Clinical Relevance and Future Implications

This study has significant clinical implications for CSP-targeted imaging and therapies in pancreatic cancer. Given the aggressive nature of PDAC, early detection and precise targeting are crucial for improving outcomes. The specific tumor uptake of PTP-01 in all three patients, with a tumor-to-background ratio > 2, highlights its potential to enhance diagnostic precision.
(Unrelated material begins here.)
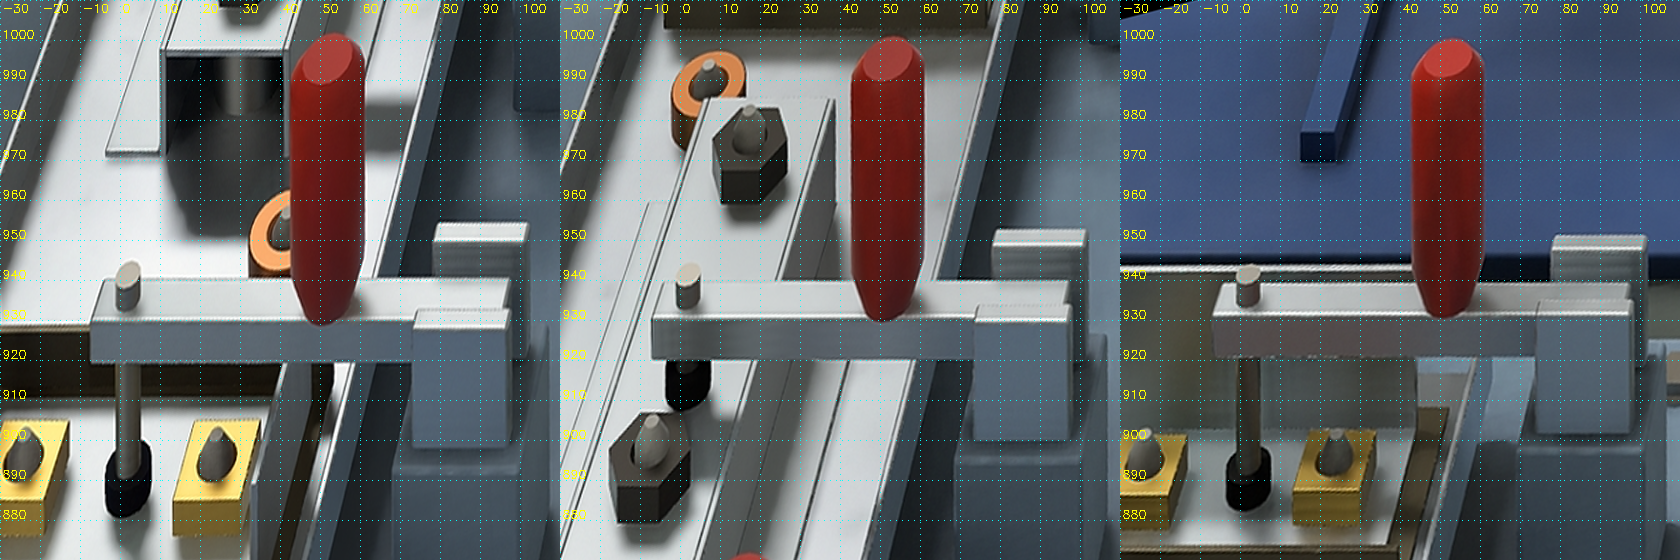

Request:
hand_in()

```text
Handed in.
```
Phase 0 clinical trials play a critical role in developing imaging agents, offering early insights into biodistribution, pharmacokinetics, and safety [22]. In this study, Phase 0 evaluation of PTP-01 confirmed its tumor accumulation with no significant adverse events. Such trials help accelerate drug development by informing early “go/no-go” decisions, reducing the risk and cost of later-phase studies [23]. Additionally, Phase 0 trials are essential for optimizing dosing strategies and refining imaging protocols, ensuring a smooth transition to larger, more expensive clinical trials while minimizing development barriers [24]. This study reinforces the importance of Phase 0 trials in validating CSP-targeted imaging agents like PTP-01 for clinical use.

Conclusion

Here we show proof-of-concept for a bench to clinical application for a new class of targets, proteins that are mislocalized to the plasma membrane in cancer. Specifically, CSP is druggable and abundant at an estimated 10^{6 –} 10⁷ CSP molecules per cell for use in targeted delivery. PTP-01 is a well-tolerated imaging agent with specific tumor uptake and slow kidney clearance. Overall, this study is the first to establish CSP as bioavailable and abundant in pancreatic cancer.

Author Contributions

Drs Kelly, He, Adams, and Dimastromatteo designed the study; Drs. Kelly, Dimastromatteo, and Invicro® performed the image analysis; Drs. Kelly and Dimastromatteo interpreted the results and wrote the initial manuscript; all authors contributed to and approved the final manuscript.

Funding

This study was funded by NCI P30CA044579.

Data Availability

The data supporting the findings of this study were collected over ten years ago as part of a first-in-human clinical trial (ClinicalTrials.gov Identifier: NCT01962909). Due to institutional data retention policies and storage limitations, most of the original raw data—including SPECT/CT images and full histological archives—are no longer accessible. However, selected processed datasets, including planar scintigraphy images, pharmacokinetic analyses, and CSP staining from one patient, are still available. Researchers interested in accessing the remaining non-identifiable data or discussing the methodology may contact the corresponding author upon reasonable request. Patient privacy protections and data limitations will be observed in accordance with IRB and institutional guidelines.

Declarations

Ethical Approval

All procedures performed in studies involving human participants were in accordance with the ethical standards of the institutional and/or national research committee and with the 1964 Helsinki declaration and its later amendments or comparable ethical standards.

Conflicts of Interest

The authors declare that they have no conflict of interest with regard to this study.